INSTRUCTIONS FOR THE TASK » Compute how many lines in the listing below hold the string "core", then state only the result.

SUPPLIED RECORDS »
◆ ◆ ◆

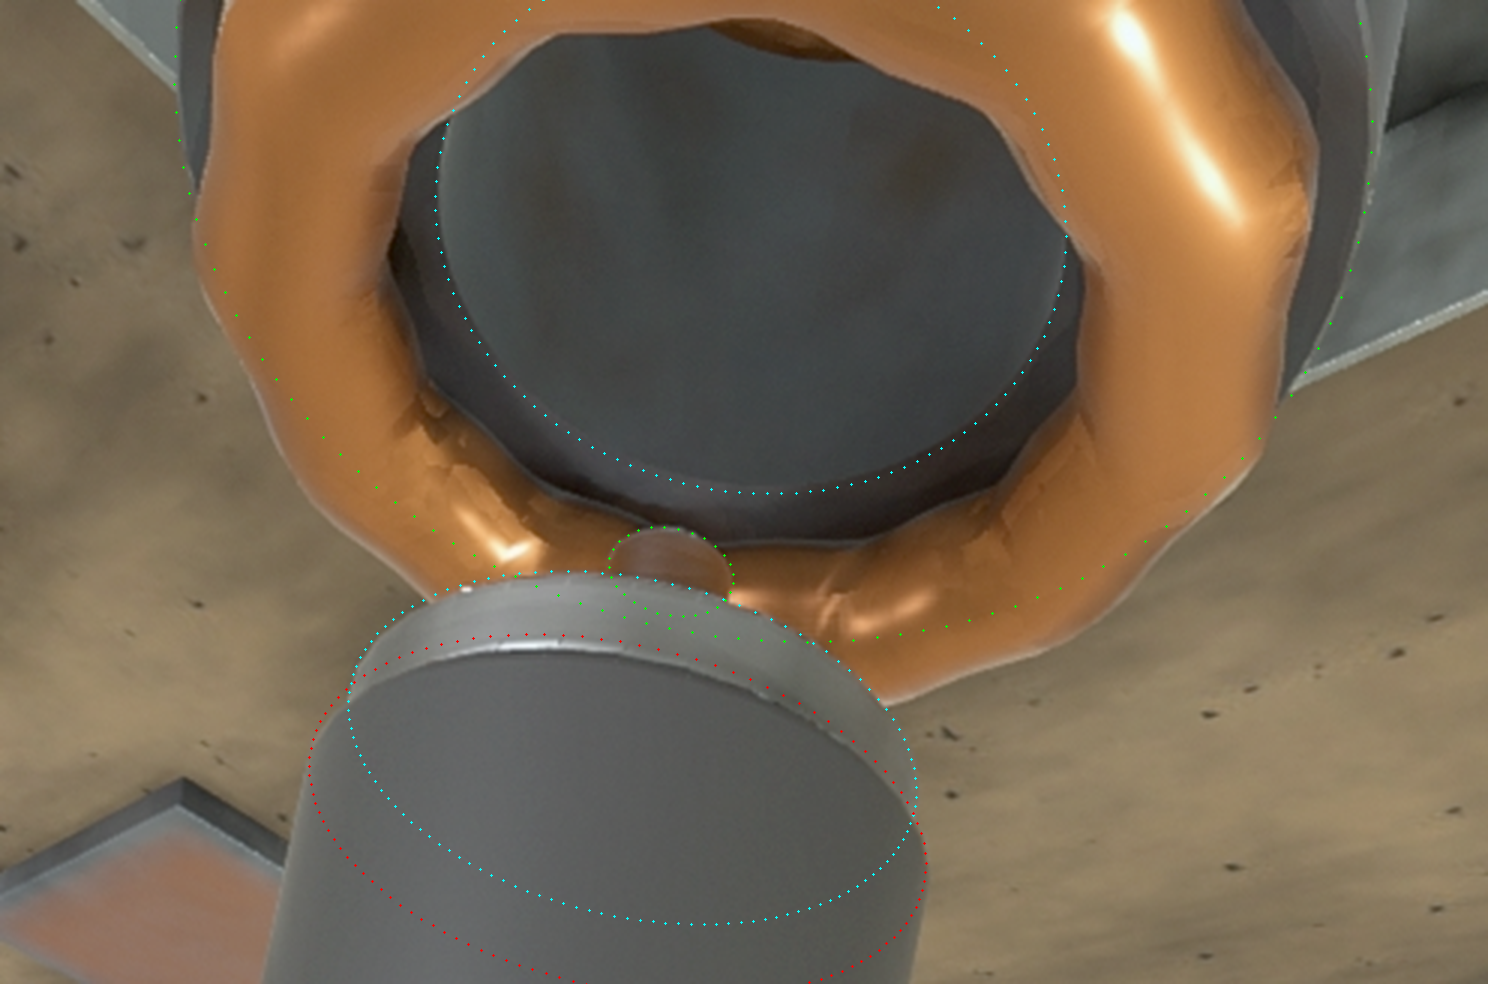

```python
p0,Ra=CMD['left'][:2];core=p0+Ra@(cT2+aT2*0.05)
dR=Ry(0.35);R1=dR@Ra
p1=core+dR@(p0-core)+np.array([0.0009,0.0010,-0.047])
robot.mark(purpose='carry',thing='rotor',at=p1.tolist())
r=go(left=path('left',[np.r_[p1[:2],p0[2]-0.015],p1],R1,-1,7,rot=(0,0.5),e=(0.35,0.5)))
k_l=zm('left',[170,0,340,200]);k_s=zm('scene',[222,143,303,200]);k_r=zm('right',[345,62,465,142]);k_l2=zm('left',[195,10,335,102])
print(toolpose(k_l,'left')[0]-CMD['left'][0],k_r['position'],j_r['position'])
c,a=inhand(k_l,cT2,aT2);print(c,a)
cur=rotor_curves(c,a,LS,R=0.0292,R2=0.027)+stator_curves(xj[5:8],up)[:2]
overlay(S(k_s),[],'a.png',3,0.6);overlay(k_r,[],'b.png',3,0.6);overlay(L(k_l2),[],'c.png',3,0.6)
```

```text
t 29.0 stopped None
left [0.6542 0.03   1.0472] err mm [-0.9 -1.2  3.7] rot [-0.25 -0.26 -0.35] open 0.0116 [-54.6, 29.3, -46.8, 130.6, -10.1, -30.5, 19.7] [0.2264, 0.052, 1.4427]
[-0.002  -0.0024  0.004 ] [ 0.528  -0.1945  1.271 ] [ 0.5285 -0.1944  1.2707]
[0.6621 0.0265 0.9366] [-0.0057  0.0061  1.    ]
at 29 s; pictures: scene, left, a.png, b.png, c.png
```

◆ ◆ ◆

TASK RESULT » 2